The guillotine was morbidly fascinating to me.  I was also very surprised and excited to discover that I had all the parts I’d need to build it.  All except the blade.  My substitution is a bit more difficult to see.

Instructions

The building instructions are clear and easy to follow.  For me, personally, they were too small.  I struggled with my middle-aged eyes and trifocals—uhm, I mean progressive lenses.

Special Parts

Most of the pieces look pretty common to me now, but as I beginner, I wouldn’t have had them.  Even now, I don’t have enough to make the intriguing flying machine designed by Leonardo da Vinci that’s in the section on the Arts and Crafts Museum.

How likely is it that a reader will have 16 transparent headlight bricks.  You might have all the pieces, but not in the right colors.  You have to decide if you’re okay with mismatched colors or if you want to buy them especially for these builds.

Building Tips

To help you find those less common parts, the author has included a list of the “10 Most Useful Bricks” at the back of the book.  There are also two building tips, including SNOTS (Studs Not On Top), which I wouldn’t have understood from the description here. 

Next come two pages with a beautiful collection of parts to give you an idea of the colors available to you in the world of LEGO along with a note that you can buy individual bricks on BrickLink and BrickOwl as well as LEGO.com. 

A nice bonus online would’ve been a sheet with all the parts you need for the book along with their part numbers for easier searching.

Scale

With the exception of the guillotine, the streetlight, and the coffee machine, the builds are not at a scale that would work with minifigures.  So if I used them, it would have to be as giant sculptures or something of that nature.  Maybe they could be blurred to add interest in the foreground or background. 

The micro-scale build of the Sacré-Coeur could be used to represent buildings in the far distance. 

Paris Wide for LEGO

The Travel Guide Part

This Brick City guide is written in a light, fun tone.  The target age group is 9 to 12. 

The book promises “fascinating facts and amazing stories,” and it does indeed provide fun, bite-sized information about Paris.  For example, I didn’t know that children used popular toy guillotines to chop off the heads of dolls and live rats!  I’m thinking this would’ve been in the 1790s in Paris.  Yikes!

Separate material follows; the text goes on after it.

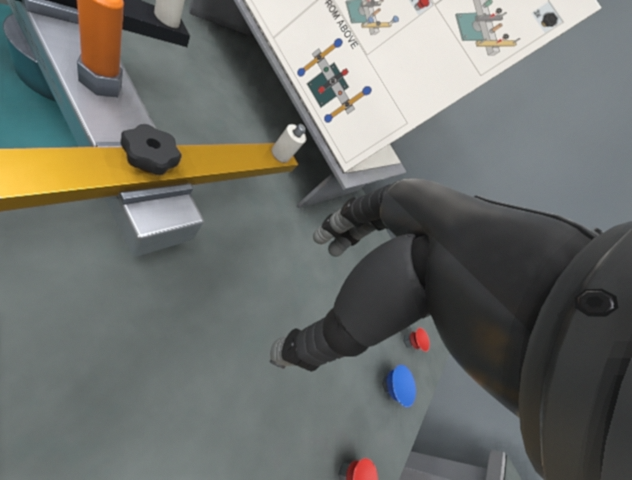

The other facts aren’t disturbing.  Warren Elsmore describes the aspects of Paris from Middles Ages to the present, from cathedrals to the subway, from artists to the Eiffel Tower, cheese shops to desserts.  Not to mention perfume and cafés, shopping and poodles.

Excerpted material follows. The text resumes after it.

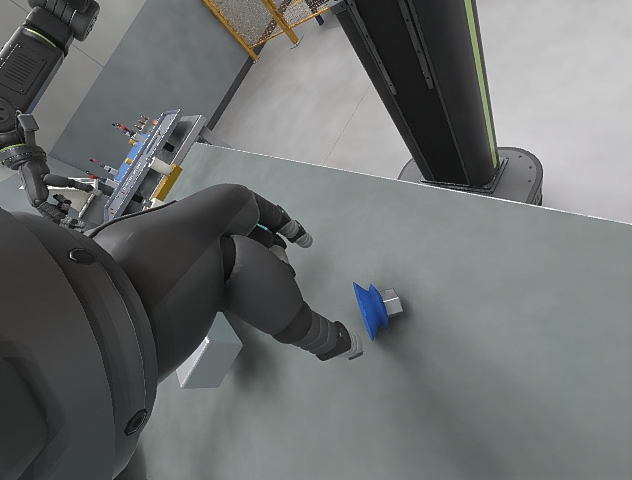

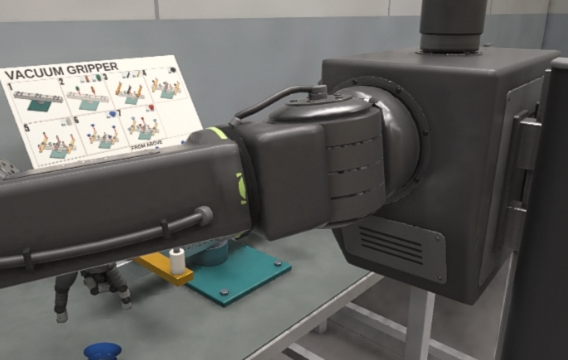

After the guillotine section, I enjoyed the Moulin Rouge one the most.  Three dancing ladies are recreated in LEGO bricks, and you learn that “can-can” means “scandal.”

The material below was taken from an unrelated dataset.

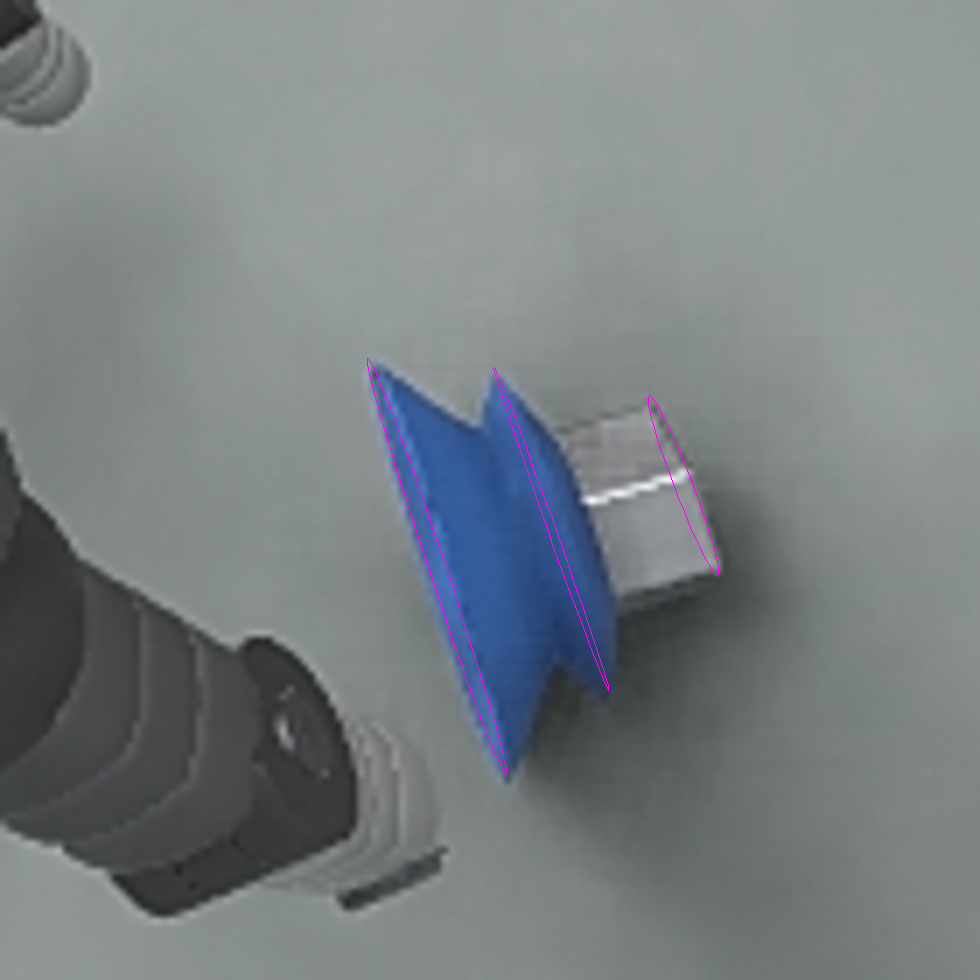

This isn’t a practical guide in the sense that you won’t find information like addresses, websites, and hours of operation.

The Instagram video below was a Halloween video, but I made specifically to have an excuse to use the LEGO coffee maker build from the Brick City – Paris book!

In Conclusion

“Brick City – Paris” is fun, an unexpected hybrid of travel guide and LEGO book with beautiful photos.  If you use it as intended—imagine that!—it can be a good way to introduce a LEGO-loving child to the city of Paris, giving the kid a glimpse into French culture and history.  The LEGO builds can enhance the experience or provide a distraction from the learning. 

For a filmmaker working on a LEGO stop motion animation, this book is less helpful, especially in the beginning stages of one’s brickfilming obsess—I mean hobby.  If you really want a guillotine, I’ve found a link for you with instructions by Zigmend on Imgur.